An important one for human cell production is called nuclear factor kappa B (NF-kB) HIV replication needs this NF-kB transcription factor (among others) in order to replicate. The NF-kB binds to the LTR which thus serves as an “on/off switch.”

NF-kB is used in many different human cells, particularly immune cells, in the activation process. NF-kB is activated by critical immune messengers called cytokines which the body uses as a signaling system between immune cells.

Many of these immune messengers have been found to be excessively produced during HIV infection and several of them, notably tumor necrosis factor (TNF), actually direct the body to produce more free radicals and are therefore called inflammatory cytokines (see antioxidant section for a review of free radicals and inflammation). TNF has been shown to upregulate NF-kB activity and thus produce more HIV.

In other words, HIV is an infection which causes inflammation in the immune system and other organs. This inflammation results in the production of free radicals. These free radicals in turn play a role in activating immune cells to produce cytokines like TNF. The TNF then activates NF-kB which in turn creates more HIV. Thus, HIV is actually forcing immune cells to produce the very inflammatory products and cytokines which increase viral growth. Free radicals also increase the production of other tissue-damaging free radicals.

Some of the cytokines may also be involved in directing uninfected cells to commit suicide. Thus a vicious, self-sustaining cycle is created called oxidative imbalance, where we have few antioxidant stores and many free radicals and increasingly damaged tissues in the lymph nodes, intestines, spleen, and elsewhere.

Antioxidants, which diminish free radicals, have in a number of laboratory studies, been shown to inhibit HIV growth by inhibiting NF-kB along the LTR. Laboratory studies of viral inhibition have been completed for vitamin E derivatives, vitamin C, glutathione (which also slows viral incorporation into acutely infected cells), NAC, alpha lipoic acid (thioctic), as well as the bioflavonoid quercetin, amongst others.

These compounds, by either stopping viral activation or slowing it down, in chronically infected cells in which RT inhibitors are ineffective, represent, at the very least, an additional mechanism for slowing disease progression.

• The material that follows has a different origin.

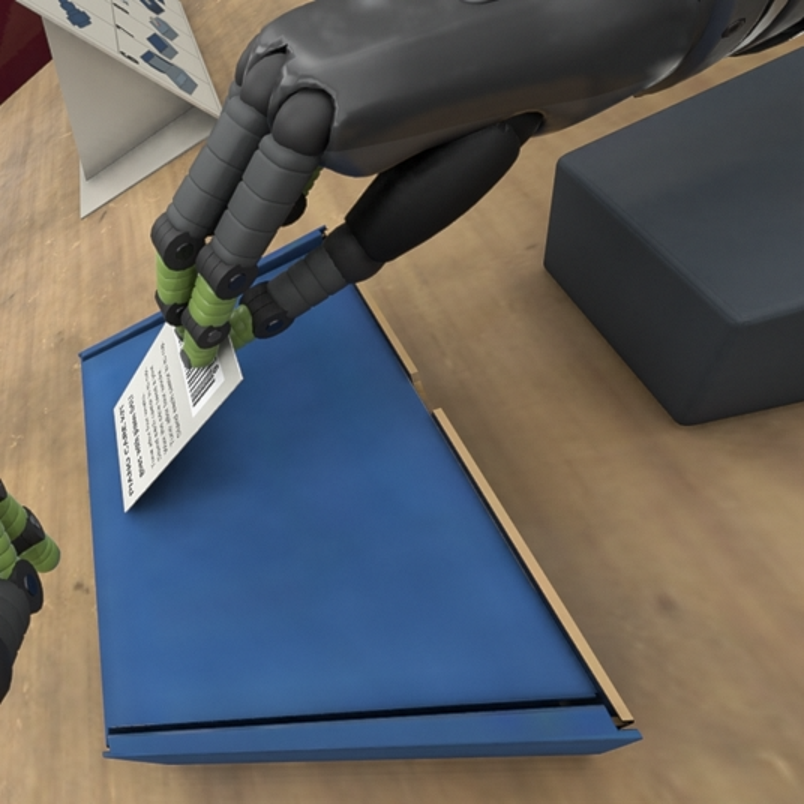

Like other diseases, HIV will probably only be controlled with a combination of different approaches working against different areas of the virus in different virus/cell populations. It is also important to remember that this is not just a battle to fight the virus but also to improve immune function and help to repair damaged tissues. Antioxidant use represents only one part of a multifactorial combination strategy to either halt or slow down disease progression.

Back to Vitamin E:
Vitamin E is particularly important if using AZT to reduce bone marrow toxicity. Laboratory research at Tulane University revealed that vitamin E may potentiate the effectiveness of AZT and reduce AZT’s toxicity. This only makes sense if these compounds are working on different pools of virus within the body. Do not take extra vitamin E if using the protease inhibitor drug, amprenavir (Agenerase).